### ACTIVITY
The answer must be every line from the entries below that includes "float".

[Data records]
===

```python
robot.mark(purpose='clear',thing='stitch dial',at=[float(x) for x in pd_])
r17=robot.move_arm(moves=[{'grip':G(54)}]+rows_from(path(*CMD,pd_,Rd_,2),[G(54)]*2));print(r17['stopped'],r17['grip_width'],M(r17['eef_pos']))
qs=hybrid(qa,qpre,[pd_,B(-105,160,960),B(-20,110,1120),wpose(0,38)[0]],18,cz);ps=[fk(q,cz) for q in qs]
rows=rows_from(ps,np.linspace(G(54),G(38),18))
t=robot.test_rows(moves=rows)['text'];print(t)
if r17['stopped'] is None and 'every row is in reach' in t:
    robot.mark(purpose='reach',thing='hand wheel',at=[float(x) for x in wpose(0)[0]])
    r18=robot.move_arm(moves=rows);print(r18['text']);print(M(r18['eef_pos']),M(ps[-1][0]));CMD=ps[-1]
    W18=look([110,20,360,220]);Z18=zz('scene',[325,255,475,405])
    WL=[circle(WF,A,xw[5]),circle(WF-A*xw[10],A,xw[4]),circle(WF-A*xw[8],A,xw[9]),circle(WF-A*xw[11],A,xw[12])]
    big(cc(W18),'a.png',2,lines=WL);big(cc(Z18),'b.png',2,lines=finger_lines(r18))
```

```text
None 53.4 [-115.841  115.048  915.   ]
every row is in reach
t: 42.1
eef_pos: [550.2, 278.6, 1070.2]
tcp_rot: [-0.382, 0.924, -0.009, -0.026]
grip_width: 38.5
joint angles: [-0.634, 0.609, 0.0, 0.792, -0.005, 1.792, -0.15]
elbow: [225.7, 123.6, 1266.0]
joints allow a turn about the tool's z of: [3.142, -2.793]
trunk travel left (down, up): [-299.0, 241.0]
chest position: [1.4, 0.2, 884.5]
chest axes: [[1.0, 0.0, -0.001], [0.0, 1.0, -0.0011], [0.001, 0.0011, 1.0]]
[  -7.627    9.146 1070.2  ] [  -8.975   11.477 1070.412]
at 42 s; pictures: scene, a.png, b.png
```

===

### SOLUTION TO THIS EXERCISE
robot.mark(purpose='clear',thing='stitch dial',at=[float(x) for x in pd_])
    robot.mark(purpose='reach',thing='hand wheel',at=[float(x) for x in wpose(0)[0]])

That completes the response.